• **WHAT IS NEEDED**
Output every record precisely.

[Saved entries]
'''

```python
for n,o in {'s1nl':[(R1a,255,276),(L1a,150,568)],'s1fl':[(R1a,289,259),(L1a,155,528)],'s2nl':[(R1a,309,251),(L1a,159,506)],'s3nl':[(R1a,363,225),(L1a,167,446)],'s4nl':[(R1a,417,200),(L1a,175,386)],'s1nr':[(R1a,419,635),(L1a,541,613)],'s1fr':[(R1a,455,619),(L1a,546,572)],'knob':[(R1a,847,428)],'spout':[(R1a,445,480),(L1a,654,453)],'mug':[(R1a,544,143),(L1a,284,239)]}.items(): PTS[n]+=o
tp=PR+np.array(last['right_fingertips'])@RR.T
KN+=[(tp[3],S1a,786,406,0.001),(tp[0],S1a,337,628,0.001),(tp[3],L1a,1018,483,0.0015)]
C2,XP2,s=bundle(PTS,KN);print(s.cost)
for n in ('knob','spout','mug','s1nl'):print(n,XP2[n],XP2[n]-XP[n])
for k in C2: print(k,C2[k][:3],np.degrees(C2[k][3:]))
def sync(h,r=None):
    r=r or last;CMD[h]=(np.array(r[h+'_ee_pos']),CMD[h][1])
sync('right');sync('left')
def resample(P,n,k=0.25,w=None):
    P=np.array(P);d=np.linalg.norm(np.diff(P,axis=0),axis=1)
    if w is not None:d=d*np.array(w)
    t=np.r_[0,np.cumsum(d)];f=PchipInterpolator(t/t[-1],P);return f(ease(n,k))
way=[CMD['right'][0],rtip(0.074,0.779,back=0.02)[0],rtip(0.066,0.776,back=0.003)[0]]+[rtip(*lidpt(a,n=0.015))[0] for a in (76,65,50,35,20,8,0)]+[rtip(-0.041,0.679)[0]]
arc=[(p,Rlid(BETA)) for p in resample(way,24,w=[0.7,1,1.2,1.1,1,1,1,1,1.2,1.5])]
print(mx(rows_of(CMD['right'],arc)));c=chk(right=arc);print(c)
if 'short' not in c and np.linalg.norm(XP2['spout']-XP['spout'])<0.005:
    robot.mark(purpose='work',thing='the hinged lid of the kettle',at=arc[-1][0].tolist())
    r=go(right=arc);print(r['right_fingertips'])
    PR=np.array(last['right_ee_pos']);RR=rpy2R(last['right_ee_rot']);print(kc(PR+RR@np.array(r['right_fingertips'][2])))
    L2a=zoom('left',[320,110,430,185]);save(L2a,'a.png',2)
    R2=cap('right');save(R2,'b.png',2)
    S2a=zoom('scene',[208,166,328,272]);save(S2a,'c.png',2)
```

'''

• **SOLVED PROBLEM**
```python
for n,o in {'s1nl':[(R1a,255,276),(L1a,150,568)],'s1fl':[(R1a,289,259),(L1a,155,528)],'s2nl':[(R1a,309,251),(L1a,159,506)],'s3nl':[(R1a,363,225),(L1a,167,446)],'s4nl':[(R1a,417,200),(L1a,175,386)],'s1nr':[(R1a,419,635),(L1a,541,613)],'s1fr':[(R1a,455,619),(L1a,546,572)],'knob':[(R1a,847,428)],'spout':[(R1a,445,480),(L1a,654,453)],'mug':[(R1a,544,143),(L1a,284,239)]}.items(): PTS[n]+=o
tp=PR+np.array(last['right_fingertips'])@RR.T
KN+=[(tp[3],S1a,786,406,0.001),(tp[0],S1a,337,628,0.001),(tp[3],L1a,1018,483,0.0015)]
C2,XP2,s=bundle(PTS,KN);print(s.cost)
for n in ('knob','spout','mug','s1nl'):print(n,XP2[n],XP2[n]-XP[n])
for k in C2: print(k,C2[k][:3],np.degrees(C2[k][3:]))
def sync(h,r=None):
    r=r or last;CMD[h]=(np.array(r[h+'_ee_pos']),CMD[h][1])
sync('right');sync('left')
def resample(P,n,k=0.25,w=None):
    P=np.array(P);d=np.linalg.norm(np.diff(P,axis=0),axis=1)
    if w is not None:d=d*np.array(w)
    t=np.r_[0,np.cumsum(d)];f=PchipInterpolator(t/t[-1],P);return f(ease(n,k))
way=[CMD['right'][0],rtip(0.074,0.779,back=0.02)[0],rtip(0.066,0.776,back=0.003)[0]]+[rtip(*lidpt(a,n=0.015))[0] for a in (76,65,50,35,20,8,0)]+[rtip(-0.041,0.679)[0]]
arc=[(p,Rlid(BETA)) for p in resample(way,24,w=[0.7,1,1.2,1.1,1,1,1,1,1.2,1.5])]
print(mx(rows_of(CMD['right'],arc)));c=chk(right=arc);print(c)
if 'short' not in c and np.linalg.norm(XP2['spout']-XP['spout'])<0.005:
    robot.mark(purpose='work',thing='the hinged lid of the kettle',at=arc[-1][0].tolist())
    r=go(right=arc);print(r['right_fingertips'])
    PR=np.array(last['right_ee_pos']);RR=rpy2R(last['right_ee_rot']);print(kc(PR+RR@np.array(r['right_fingertips'][2])))
    L2a=zoom('left',[320,110,430,185]);save(L2a,'a.png',2)
    R2=cap('right');save(R2,'b.png',2)
    S2a=zoom('scene',[208,166,328,272]);save(S2a,'c.png',2)
```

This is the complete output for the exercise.